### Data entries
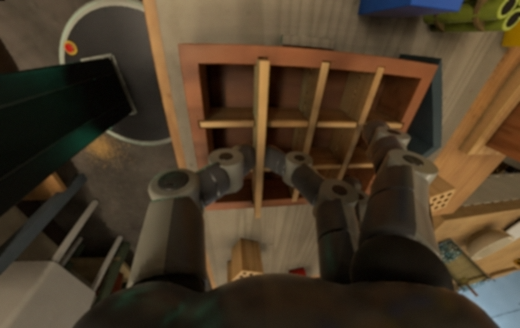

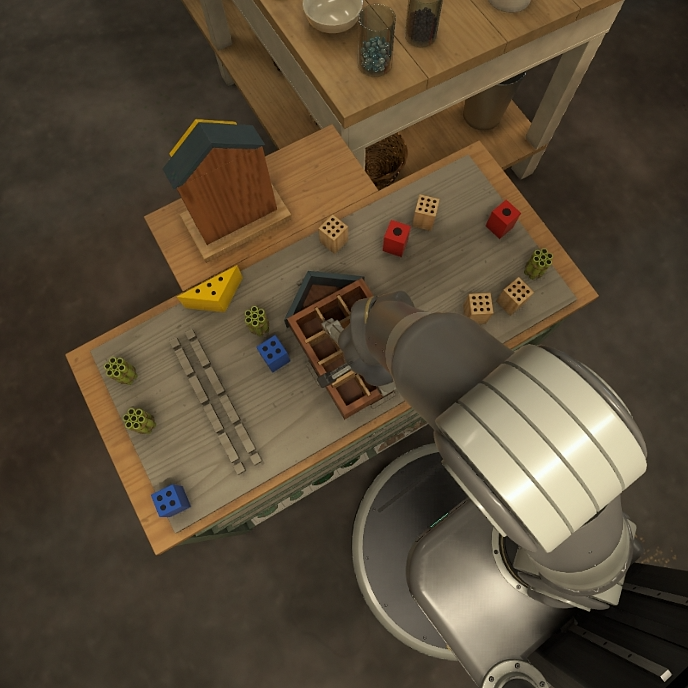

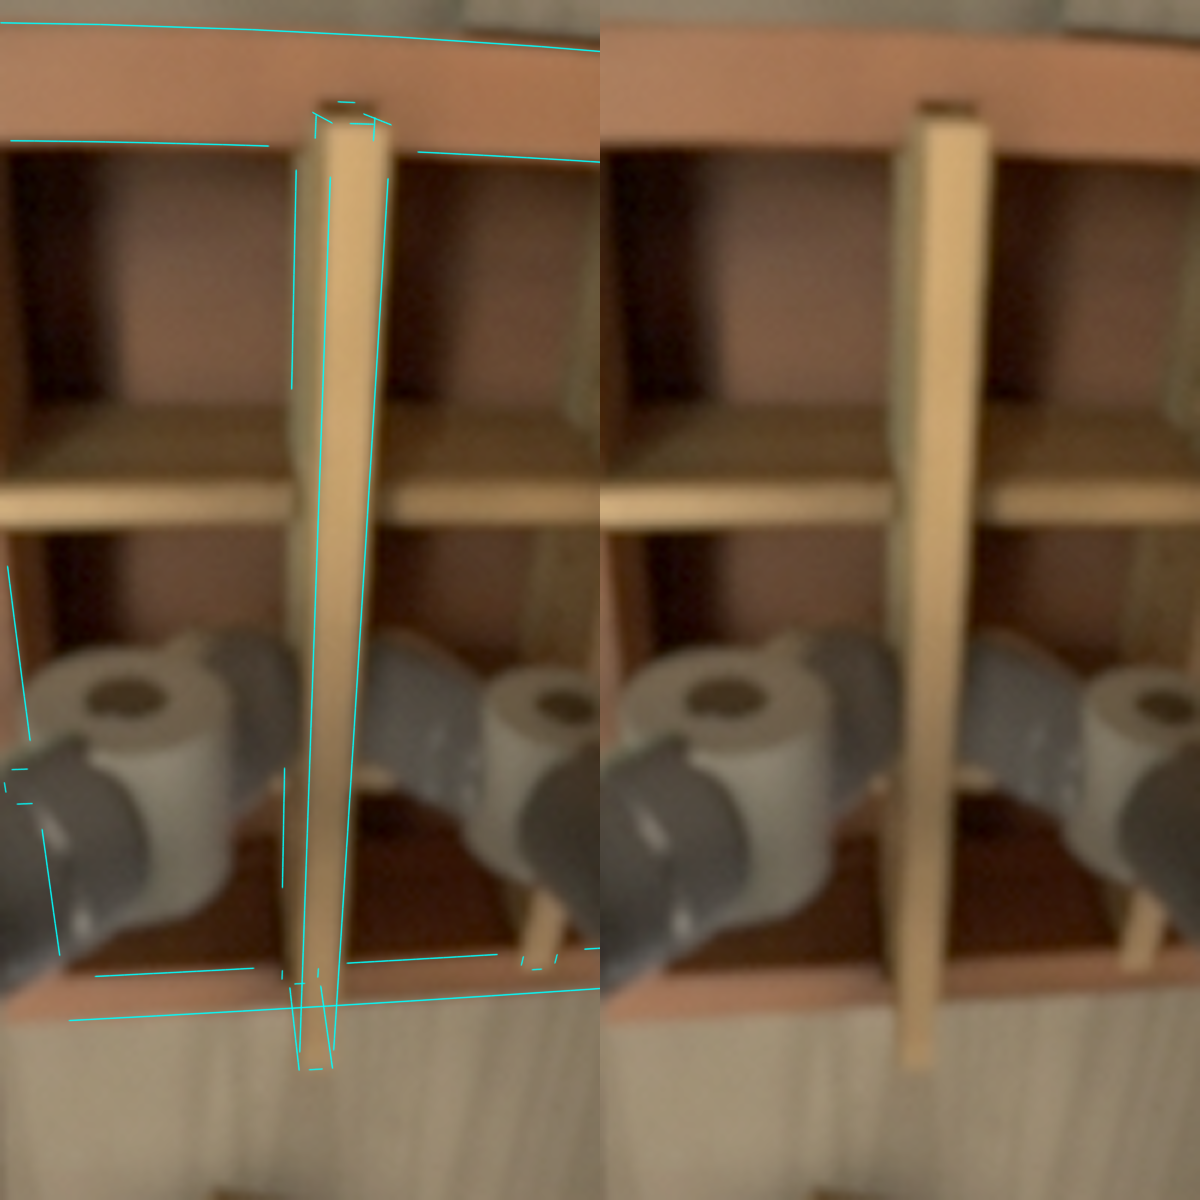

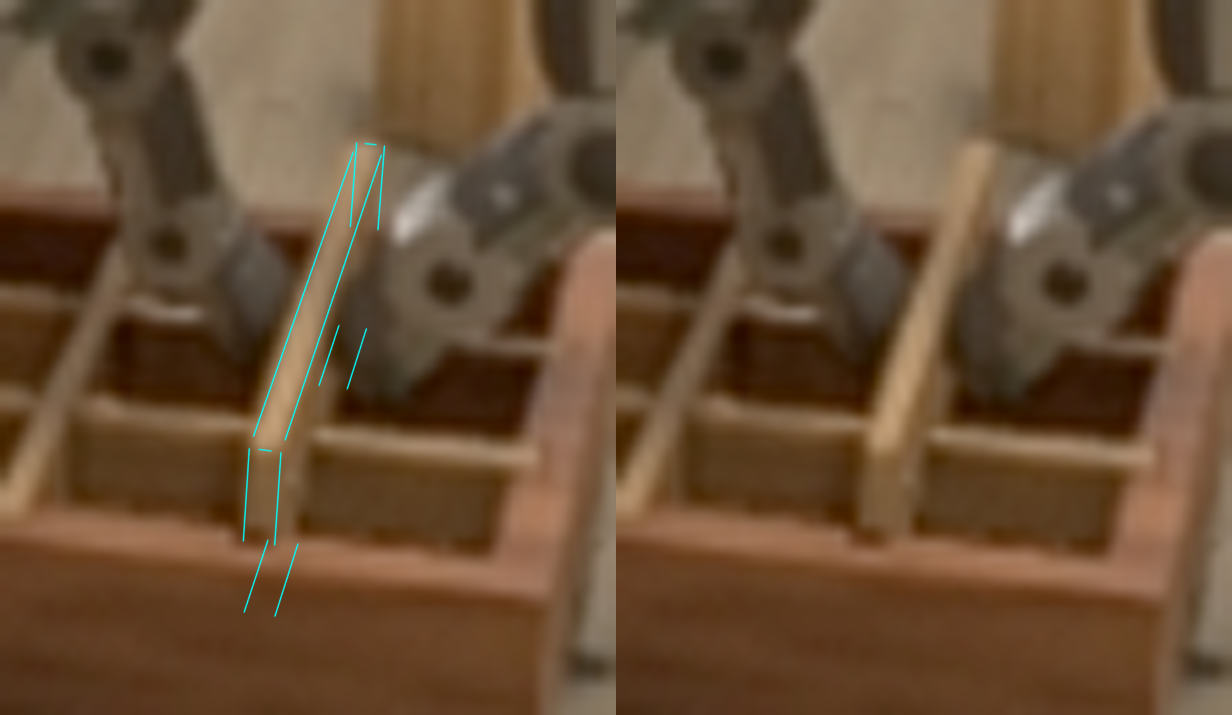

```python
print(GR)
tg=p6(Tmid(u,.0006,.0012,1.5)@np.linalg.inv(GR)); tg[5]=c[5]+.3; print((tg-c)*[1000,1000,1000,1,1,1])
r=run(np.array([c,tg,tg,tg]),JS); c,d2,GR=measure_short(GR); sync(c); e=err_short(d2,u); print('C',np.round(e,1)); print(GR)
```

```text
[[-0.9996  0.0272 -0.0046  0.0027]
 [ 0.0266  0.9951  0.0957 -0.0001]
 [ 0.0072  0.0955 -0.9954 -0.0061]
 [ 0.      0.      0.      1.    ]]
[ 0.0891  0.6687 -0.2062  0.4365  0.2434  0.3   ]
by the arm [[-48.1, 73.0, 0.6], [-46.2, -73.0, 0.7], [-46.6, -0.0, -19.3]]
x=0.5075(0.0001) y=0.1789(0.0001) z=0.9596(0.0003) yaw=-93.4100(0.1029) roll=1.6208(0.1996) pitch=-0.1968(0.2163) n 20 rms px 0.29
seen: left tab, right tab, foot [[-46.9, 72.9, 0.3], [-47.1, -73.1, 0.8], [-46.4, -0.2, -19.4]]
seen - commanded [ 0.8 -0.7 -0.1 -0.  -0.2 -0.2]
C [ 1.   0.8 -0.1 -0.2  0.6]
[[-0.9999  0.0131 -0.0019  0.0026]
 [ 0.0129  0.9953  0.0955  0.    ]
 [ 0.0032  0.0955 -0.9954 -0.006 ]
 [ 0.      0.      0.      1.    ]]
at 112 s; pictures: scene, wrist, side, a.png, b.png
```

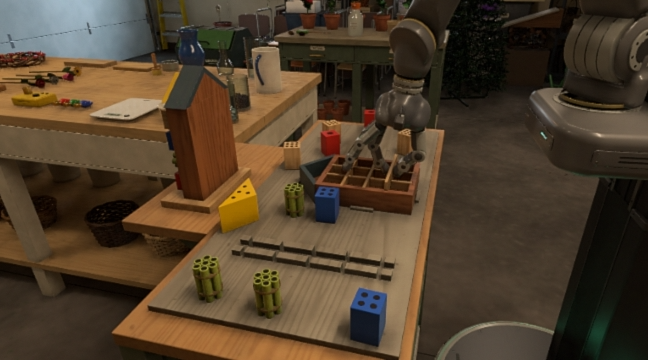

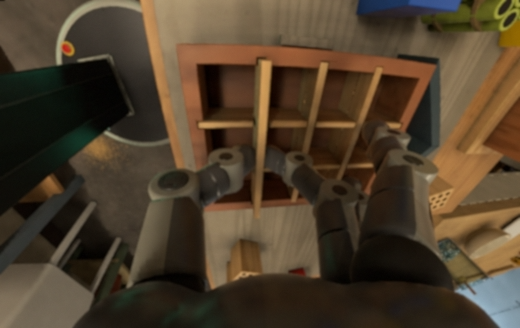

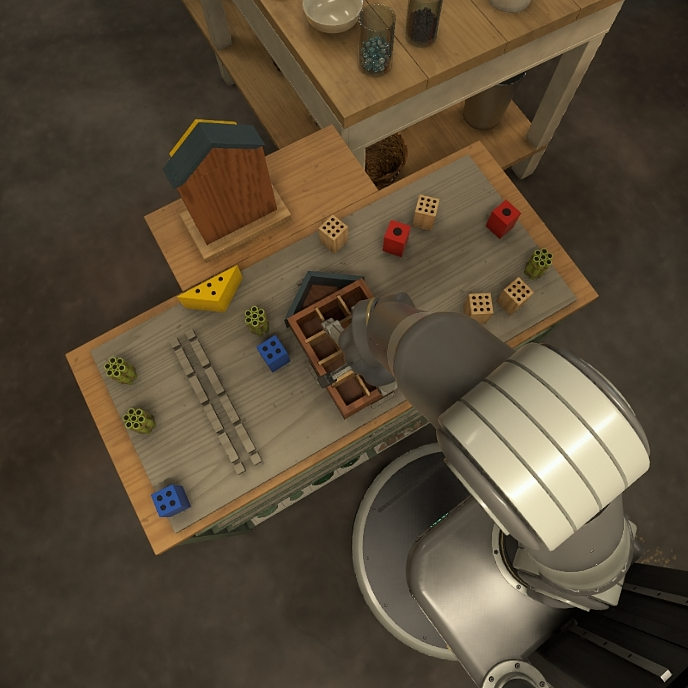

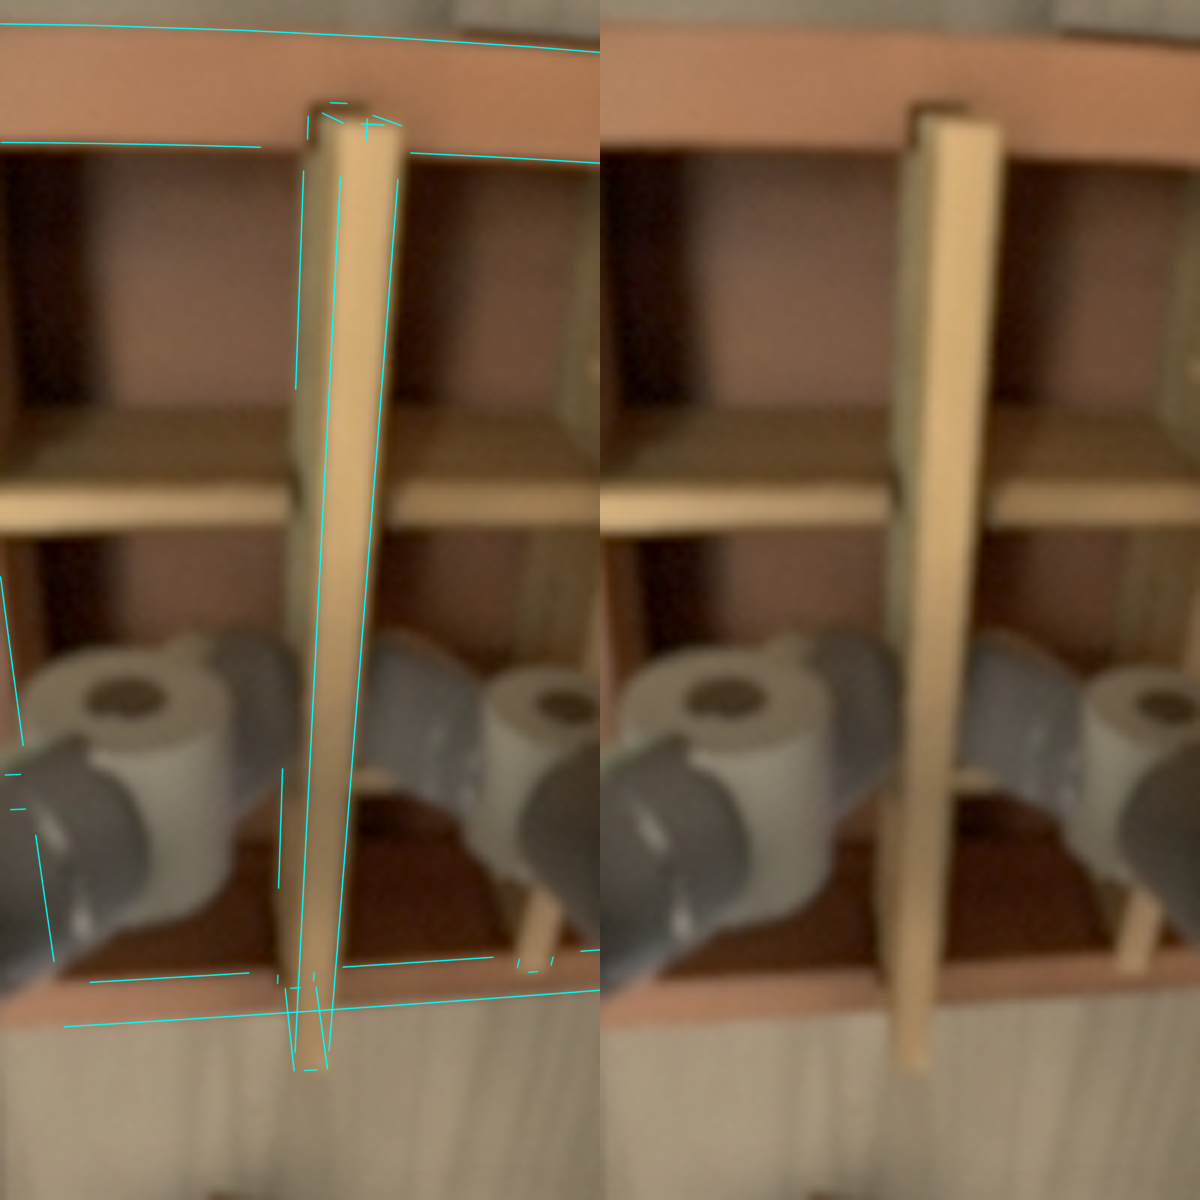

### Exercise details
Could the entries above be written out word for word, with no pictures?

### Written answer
```python
print(GR)
tg=p6(Tmid(u,.0006,.0012,1.5)@np.linalg.inv(GR)); tg[5]=c[5]+.3; print((tg-c)*[1000,1000,1000,1,1,1])
r=run(np.array([c,tg,tg,tg]),JS); c,d2,GR=measure_short(GR); sync(c); e=err_short(d2,u); print('C',np.round(e,1)); print(GR)
```

```text
[[-0.9996  0.0272 -0.0046  0.0027]
 [ 0.0266  0.9951  0.0957 -0.0001]
 [ 0.0072  0.0955 -0.9954 -0.0061]
 [ 0.      0.      0.      1.    ]]
[ 0.0891  0.6687 -0.2062  0.4365  0.2434  0.3   ]
by the arm [[-48.1, 73.0, 0.6], [-46.2, -73.0, 0.7], [-46.6, -0.0, -19.3]]
x=0.5075(0.0001) y=0.1789(0.0001) z=0.9596(0.0003) yaw=-93.4100(0.1029) roll=1.6208(0.1996) pitch=-0.1968(0.2163) n 20 rms px 0.29
seen: left tab, right tab, foot [[-46.9, 72.9, 0.3], [-47.1, -73.1, 0.8], [-46.4, -0.2, -19.4]]
seen - commanded [ 0.8 -0.7 -0.1 -0.  -0.2 -0.2]
C [ 1.   0.8 -0.1 -0.2  0.6]
[[-0.9999  0.0131 -0.0019  0.0026]
 [ 0.0129  0.9953  0.0955  0.    ]
 [ 0.0032  0.0955 -0.9954 -0.006 ]
 [ 0.      0.      0.      1.    ]]
at 112 s; pictures: scene, wrist, side, a.png, b.png
```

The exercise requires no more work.